QUELLE FISCALITÉ POUR L’IMMOBILIER LOCATIF ?

27 Août 2020

Tout comme les autres types de placement, l’immobilier est un secteur qui ne peut pas échapper à la fiscalité. En tant qu’investisseur, vous serez confronté à différents impôts, notamment au niveau des revenus et des plus-values. Que ce soit un immobilier neuf ou ancien, vide ou meublé, le régime fiscal imposé aux revenus dépend de plusieurs critères. Voici quelques informations pour vous aider à détailler la fiscalité de l’immobilier locatif.

Quel régime fiscal choisir ?

En France, un contribuable qui investit
dans la pierre doit choisir entre différents régimes d’imposition , chacun
basé sur des critères et des conditions d’accessibilité différentes.



Le micro foncier :


Ce régime est
utilisé si les revenus annuels
issus de vos locations (hors charge) ne dépassent pas 15 000€. Dans ce cas vous
pouvez bénéficier de ce régime de déclaration simplifié qui permet de jouir
d’un abattement forfaitaire de 30% sur le montant de vos loyers. En revanche
aucune autre déduction n’est possible.



Le régime réel :


Ce régime permet quant à lui de déduire
de vos loyers perçus les différentes charges inhérentes à votre bien.  Les charges d’exploitation déductibles
sont :

  • les
    assurances
  • les
    frais de gestion
  • les
    charges de copropriétés
  • les
    taxes foncières
  • les
    charges liées aux intérêts d’emprunt
  • les
    charges liées aux travaux (réparations, entretiens et amélioration)

Besoin d’accompagnement ?

Vous souhaitez discuter de votre investissement avec l’un de nos experts ?



Comment faire pour la déclaration des impôts sur les revenus locatifs ?



Étant donné qu’il existe plusieurs
régimes fiscaux, la manière de déclarer les revenus locatifs diffère en
fonction du choix de l’investisseur.

Pour celui choisissant le micro-foncier,
l’investisseur devra faire un calcul du total des loyers perçus dans l’année,
puis le déclarer auprès des autorités compétentes.

Pour ce faire, il faut reporter le
montant issu du calcul hors charges dans la déclaration classique Cerfa qui
porte le numéro 2042.

À son tour, les services fiscaux
s’occuperont de l’abattement forfaitaire de 30%.

La déclaration de revenus locatifs se
fait chaque année.

Pour l’imposition de vos revenus fonciers au régime réelle, il est tenu de remplir la déclaration n°2044. À télécharger sur le site officiel www.impots.gouv.fr, cette déclaration spéciale reste obligatoire et doit annexer le premier document.

Besoin d’un conseil gratuit sur votre régime fiscal ?

Vous avez déjà investi, vous souhaitez optimiser fiscalement votre investissement ?



Les charges déductibles


Il faut préciser que certaines charges
sont imputables aux locataires et donc déduites des revenus fonciers. Avant de
faire une quelconque déclaration fiscale, il est nécessaire de prendre en
compte les charges déductibles. En général, ces charges concernent les diverses
dépenses liées à l’entretien, à la réparation et aux frais.

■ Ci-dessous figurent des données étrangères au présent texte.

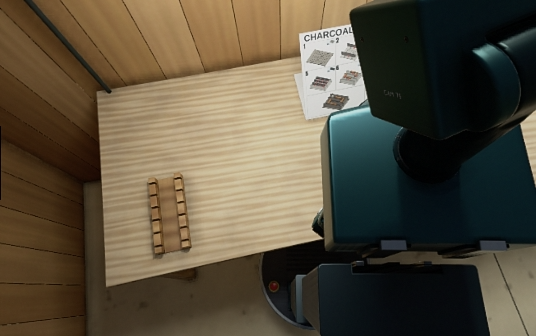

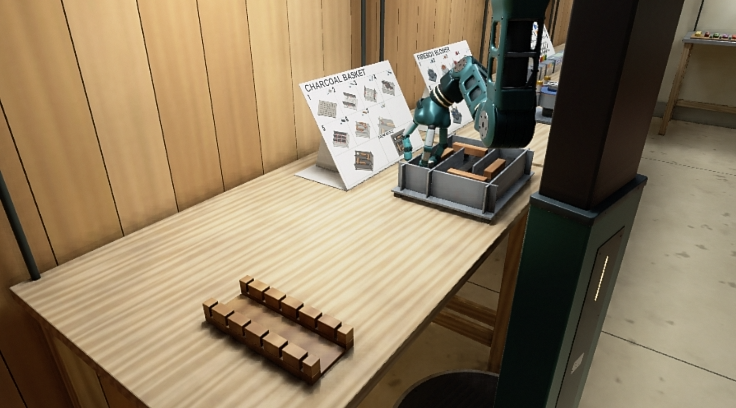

Le taux d’imposition des revenus locatifs, de quoi s’agit-il ?



Que ce soit pour un logement en location, vide ou meublé, les revenus locatifs restent imposables et taxés de deux façons différentes. D’un côté, il y a le barème progressif de l’impôt sur le revenu. D’autre part, vous subissez une application du taux de CSG (La Contribution Sociale Généralisée) qui est de 17,2%.

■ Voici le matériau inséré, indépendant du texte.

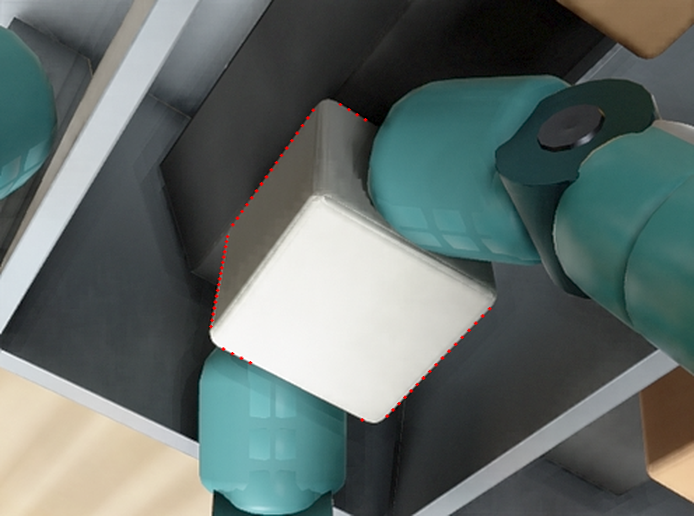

Pour l’acquisition d’un logement neuf à but locatif, il existe des dispositifs qui permettent d’obtenir une réduction d’impôts. Dans le cadre de la défiscalisation immobilière, l’investisseur peut opter pour le dispositif Pinel, le statut de Loueur Meublé Non Professionnel ou de Loueur Meublé Professionnel.


Pour en savoir plus sur la réduction d’impôts, consultez notre article sur « Comment payer moins d’impôts en 2021 »

Besoin d’un conseil gratuit ?

Vous souhaitez discuter de votre investissement avec l’un de nos experts ?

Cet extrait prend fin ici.